Our friends came with some news about life inside the prison. The Japanese tortured their prisoners for entertainment. They randomly picked on people to interrogate. The Imperial Army punished their prisoners with a sadistic appetite. They seemed to enjoy this. To them, it was like a game: the water inquisition, the death by tropical sun and electric shocks were only some of their brutal methods. Hok Lai had been roughed up a few times but he seemed to be in good spirits. Our informer could not do very much more. At least, we know our loved one is still alive!

December 1, 1943: Rainy

Our friend rushed into our home. He was as white as a ghost. His Indonesian contact told him Hok Lai and other young men had been shipped out by truck last night. They were handcuffed and fettered.

December 5th, 1943: Sunny

We got word from our contact that Hok Lai was sent to Malaysia to work in the mines. Shall we ever see him again? Shall we hear from him again?

April 20, 1944: Sunny

Yue Wah gave birth to a beautiful, healthy baby girl. She weighed 3 1/2 k. I wish her father would hear about this good news but we don't even know if he is alive or dead!

August 15, 1945: Sunny

The Japanese surrendered today. How many have died since they began this war of aggression?

September 9, 1945: Rainy

A boatload of former prisoners arrived at the dock this afternoon. When we heard the news, we went to the pier at the crack of dawn. At 3 p.m., the boat came in. One by one the prisoners disembarked – but no Hok Lai. Our hopes were dashed!

September 10, 1945: Sunny

My husband made an inquiry about Hok Lai with the International Red Cross. I hope they can find him.

December 20, 1945: Sunny

My husband received a letter from the Red Cross. Hok Lai was executed by the Japanese soldiers in March 1945 because he was planning an escape with his friends. He was beheaded in public. There was little else they told us.
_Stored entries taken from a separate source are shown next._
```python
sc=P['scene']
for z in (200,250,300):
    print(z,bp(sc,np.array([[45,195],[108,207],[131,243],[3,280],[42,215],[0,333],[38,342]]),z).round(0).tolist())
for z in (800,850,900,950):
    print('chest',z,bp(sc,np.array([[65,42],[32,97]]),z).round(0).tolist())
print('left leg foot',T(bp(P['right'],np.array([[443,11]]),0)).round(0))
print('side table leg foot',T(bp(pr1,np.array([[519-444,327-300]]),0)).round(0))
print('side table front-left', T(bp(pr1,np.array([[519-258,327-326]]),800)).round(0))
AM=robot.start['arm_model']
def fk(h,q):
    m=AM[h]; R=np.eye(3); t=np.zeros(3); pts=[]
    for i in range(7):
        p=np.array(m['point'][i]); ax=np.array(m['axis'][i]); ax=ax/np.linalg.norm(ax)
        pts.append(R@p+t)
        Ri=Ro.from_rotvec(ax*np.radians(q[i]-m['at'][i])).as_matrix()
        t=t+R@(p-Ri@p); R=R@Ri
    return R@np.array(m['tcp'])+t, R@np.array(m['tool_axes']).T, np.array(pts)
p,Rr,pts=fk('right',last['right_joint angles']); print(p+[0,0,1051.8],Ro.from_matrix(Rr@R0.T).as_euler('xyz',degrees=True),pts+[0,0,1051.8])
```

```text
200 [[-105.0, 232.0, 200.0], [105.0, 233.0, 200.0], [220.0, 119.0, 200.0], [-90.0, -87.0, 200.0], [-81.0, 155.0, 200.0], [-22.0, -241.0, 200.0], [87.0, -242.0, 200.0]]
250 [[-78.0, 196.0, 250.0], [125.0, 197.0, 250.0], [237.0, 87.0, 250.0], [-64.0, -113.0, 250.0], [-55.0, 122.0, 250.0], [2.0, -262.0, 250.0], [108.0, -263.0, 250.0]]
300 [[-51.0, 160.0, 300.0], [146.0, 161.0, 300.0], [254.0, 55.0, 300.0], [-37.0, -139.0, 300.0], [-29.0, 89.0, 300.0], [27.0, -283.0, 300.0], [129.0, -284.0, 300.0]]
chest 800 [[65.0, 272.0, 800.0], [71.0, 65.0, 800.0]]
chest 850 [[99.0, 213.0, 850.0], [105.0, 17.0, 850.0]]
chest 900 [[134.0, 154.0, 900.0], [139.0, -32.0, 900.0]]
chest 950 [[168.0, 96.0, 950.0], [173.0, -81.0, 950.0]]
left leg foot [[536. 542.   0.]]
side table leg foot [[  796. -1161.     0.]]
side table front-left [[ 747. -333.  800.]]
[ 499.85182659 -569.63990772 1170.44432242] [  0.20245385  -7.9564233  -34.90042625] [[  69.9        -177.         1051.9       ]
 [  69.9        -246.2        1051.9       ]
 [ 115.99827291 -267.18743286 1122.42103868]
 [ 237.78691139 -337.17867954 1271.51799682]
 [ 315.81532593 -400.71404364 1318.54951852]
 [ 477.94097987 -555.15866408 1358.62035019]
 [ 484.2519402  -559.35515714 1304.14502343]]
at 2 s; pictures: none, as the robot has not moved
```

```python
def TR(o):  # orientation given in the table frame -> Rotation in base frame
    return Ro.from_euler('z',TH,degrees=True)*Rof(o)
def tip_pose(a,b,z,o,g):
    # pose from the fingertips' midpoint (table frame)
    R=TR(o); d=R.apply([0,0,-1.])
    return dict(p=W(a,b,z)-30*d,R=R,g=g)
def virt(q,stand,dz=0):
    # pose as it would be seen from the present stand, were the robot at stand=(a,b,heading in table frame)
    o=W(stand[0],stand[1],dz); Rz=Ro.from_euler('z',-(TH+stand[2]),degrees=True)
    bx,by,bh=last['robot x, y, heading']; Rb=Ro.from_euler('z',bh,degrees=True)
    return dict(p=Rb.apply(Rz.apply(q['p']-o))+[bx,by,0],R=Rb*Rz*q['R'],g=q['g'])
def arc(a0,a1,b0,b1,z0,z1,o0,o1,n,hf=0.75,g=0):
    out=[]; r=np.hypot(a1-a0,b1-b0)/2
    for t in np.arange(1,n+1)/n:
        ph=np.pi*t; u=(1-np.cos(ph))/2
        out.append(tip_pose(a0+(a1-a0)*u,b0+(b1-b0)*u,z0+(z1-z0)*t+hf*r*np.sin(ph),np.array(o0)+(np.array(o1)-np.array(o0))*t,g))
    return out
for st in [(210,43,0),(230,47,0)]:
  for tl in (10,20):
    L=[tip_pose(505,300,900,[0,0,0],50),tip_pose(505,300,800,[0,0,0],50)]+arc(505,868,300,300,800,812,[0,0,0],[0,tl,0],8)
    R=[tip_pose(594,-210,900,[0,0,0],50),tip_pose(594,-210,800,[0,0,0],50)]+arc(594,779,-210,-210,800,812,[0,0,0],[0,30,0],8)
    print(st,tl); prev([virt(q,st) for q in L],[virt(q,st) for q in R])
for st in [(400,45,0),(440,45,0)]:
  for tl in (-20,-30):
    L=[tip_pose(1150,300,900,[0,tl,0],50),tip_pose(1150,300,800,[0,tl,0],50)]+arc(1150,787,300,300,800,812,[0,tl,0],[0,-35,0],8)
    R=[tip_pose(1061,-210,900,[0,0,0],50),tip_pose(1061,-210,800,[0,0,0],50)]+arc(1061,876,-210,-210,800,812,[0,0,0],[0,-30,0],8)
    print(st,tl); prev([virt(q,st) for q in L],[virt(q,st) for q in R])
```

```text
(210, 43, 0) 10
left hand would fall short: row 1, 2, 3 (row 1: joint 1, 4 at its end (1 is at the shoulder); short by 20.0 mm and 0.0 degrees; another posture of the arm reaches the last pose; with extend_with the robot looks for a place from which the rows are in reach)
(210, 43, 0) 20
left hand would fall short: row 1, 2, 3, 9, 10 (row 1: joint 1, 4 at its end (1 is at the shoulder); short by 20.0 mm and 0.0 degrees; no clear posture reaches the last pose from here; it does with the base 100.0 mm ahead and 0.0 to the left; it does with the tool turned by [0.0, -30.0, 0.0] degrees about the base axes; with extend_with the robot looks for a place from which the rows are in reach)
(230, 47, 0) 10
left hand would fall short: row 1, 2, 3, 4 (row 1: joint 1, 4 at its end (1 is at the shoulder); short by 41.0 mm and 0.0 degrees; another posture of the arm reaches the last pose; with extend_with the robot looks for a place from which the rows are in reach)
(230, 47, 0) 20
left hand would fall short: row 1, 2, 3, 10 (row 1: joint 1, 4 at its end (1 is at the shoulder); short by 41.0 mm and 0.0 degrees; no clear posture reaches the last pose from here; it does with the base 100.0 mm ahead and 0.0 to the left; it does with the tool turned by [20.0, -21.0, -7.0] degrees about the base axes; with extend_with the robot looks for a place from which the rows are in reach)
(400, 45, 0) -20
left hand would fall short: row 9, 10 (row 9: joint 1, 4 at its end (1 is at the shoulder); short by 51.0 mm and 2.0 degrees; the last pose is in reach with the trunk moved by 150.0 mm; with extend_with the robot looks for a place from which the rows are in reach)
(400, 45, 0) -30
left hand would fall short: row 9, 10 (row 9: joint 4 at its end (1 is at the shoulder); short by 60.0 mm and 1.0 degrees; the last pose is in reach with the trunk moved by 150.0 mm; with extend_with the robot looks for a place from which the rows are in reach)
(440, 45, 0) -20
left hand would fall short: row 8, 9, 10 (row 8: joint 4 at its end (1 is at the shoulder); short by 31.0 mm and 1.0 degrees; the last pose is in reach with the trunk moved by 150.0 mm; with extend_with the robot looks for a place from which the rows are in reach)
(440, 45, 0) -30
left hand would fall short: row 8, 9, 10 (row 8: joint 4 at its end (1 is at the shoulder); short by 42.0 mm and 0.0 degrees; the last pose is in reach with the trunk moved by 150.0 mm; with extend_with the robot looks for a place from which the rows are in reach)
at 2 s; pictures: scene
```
Knowing how courageous Hok Lai was, I could picture him at his execution – he held his head high like the noblest of martyrs. He was a great admirer of an ancient Chinese General whose motto in life was "Death is inevitable. He who pays the supreme sacrifice for righteousness is a hero indeed..."!

January 1, 1946: Sunny

Our New Year celebration took a different form this year. Instead of the usual gaiety, the Council of Elders had decided to honour those who gave their lives for our society. Hok Lai was recognized as a patriotic hero. He will be remembered by all.